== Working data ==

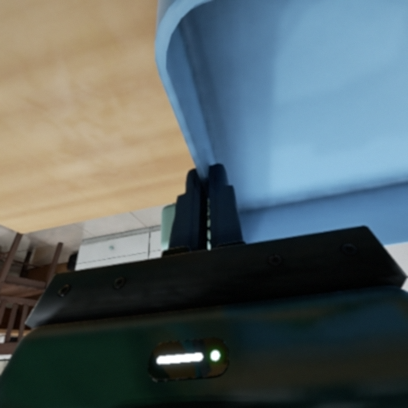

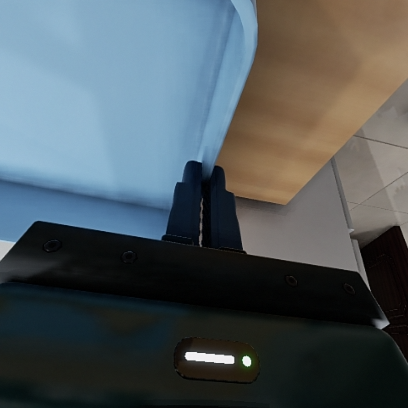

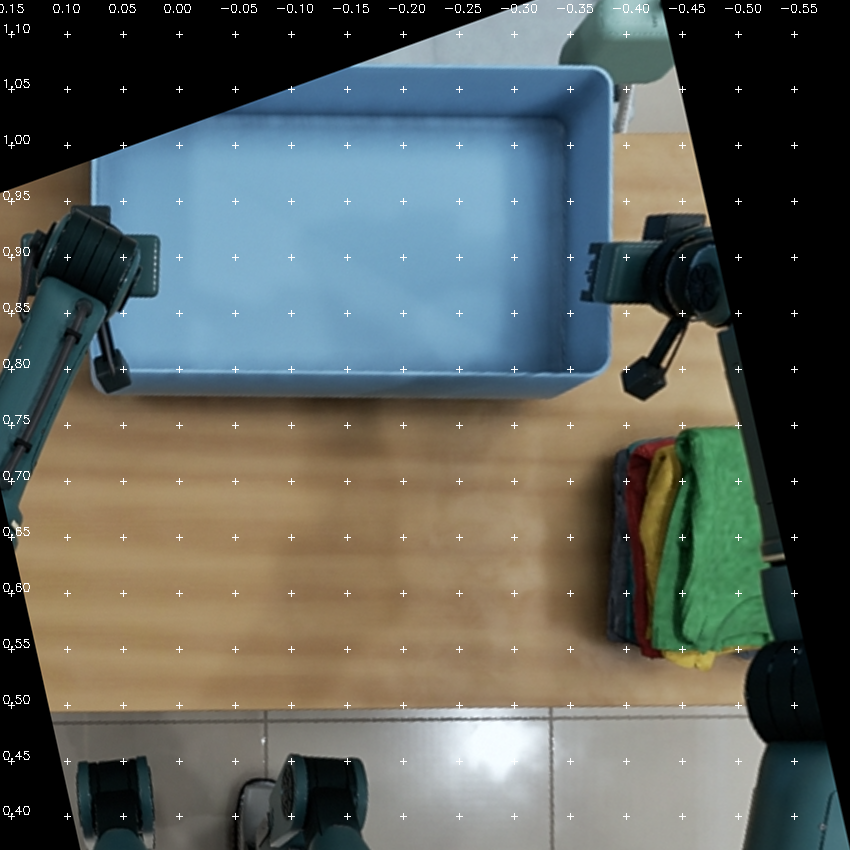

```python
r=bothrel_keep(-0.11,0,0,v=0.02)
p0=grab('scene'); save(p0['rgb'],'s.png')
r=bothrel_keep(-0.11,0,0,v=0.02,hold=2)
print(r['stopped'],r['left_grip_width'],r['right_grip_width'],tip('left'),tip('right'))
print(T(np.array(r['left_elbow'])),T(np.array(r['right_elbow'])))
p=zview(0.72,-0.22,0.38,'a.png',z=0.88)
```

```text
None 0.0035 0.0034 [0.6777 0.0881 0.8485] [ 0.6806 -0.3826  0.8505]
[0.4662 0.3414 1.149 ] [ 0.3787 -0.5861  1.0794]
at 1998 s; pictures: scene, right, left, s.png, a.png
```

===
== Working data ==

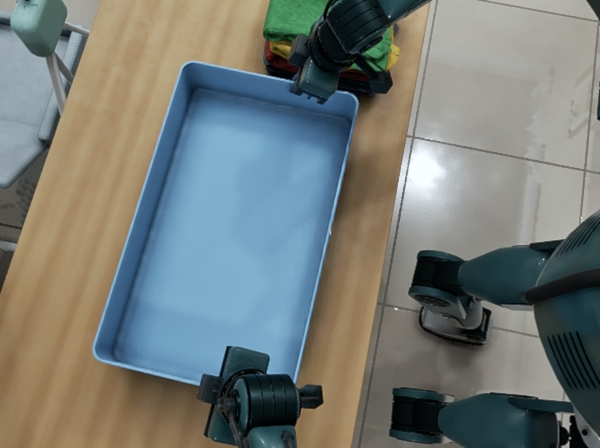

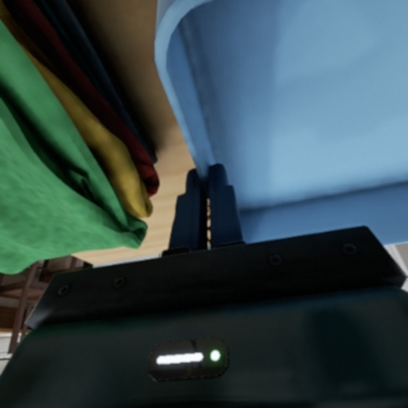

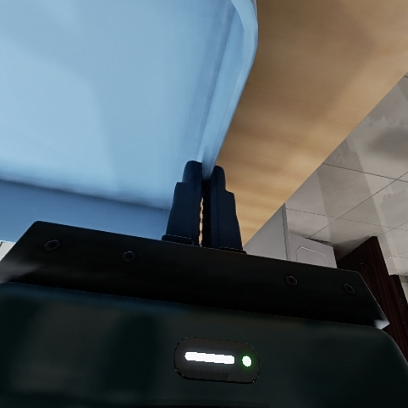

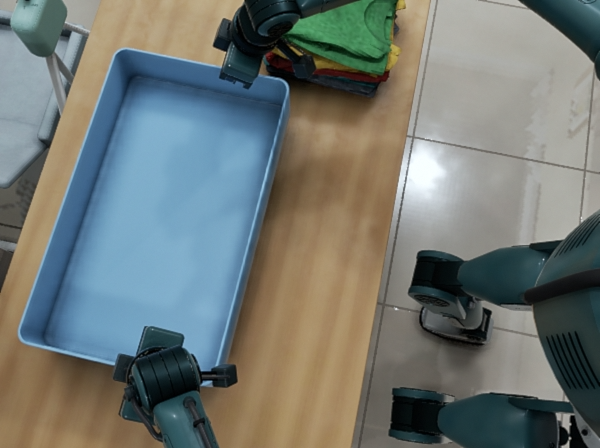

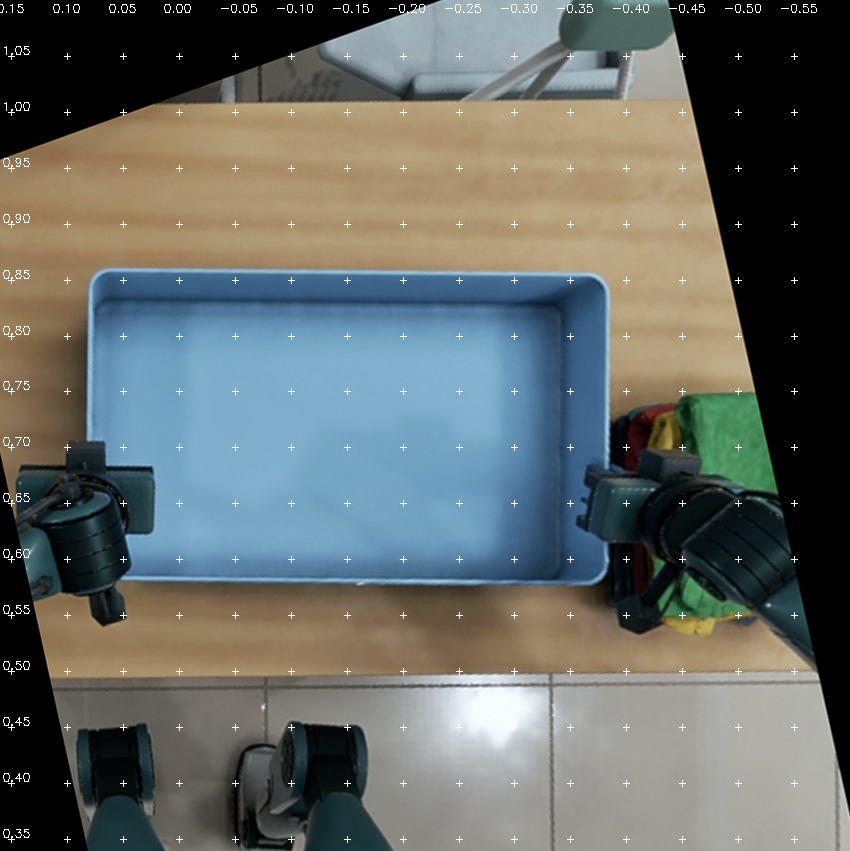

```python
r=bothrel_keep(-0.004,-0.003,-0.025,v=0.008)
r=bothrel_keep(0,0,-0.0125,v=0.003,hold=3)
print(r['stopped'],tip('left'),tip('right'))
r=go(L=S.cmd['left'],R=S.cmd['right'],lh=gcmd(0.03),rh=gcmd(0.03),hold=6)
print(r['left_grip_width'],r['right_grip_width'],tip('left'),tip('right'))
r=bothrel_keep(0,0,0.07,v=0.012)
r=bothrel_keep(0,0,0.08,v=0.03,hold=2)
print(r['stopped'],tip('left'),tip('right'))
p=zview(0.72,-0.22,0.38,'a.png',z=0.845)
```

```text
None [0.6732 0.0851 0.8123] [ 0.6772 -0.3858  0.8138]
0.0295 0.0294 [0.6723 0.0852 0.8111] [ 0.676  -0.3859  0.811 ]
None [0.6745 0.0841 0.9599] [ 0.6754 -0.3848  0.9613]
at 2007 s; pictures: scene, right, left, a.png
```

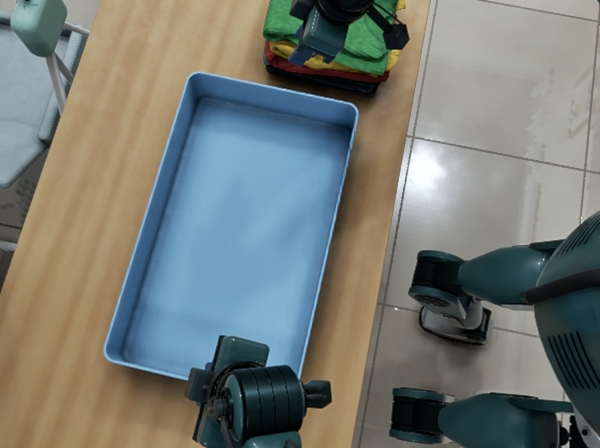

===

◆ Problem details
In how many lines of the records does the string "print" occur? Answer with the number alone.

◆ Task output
5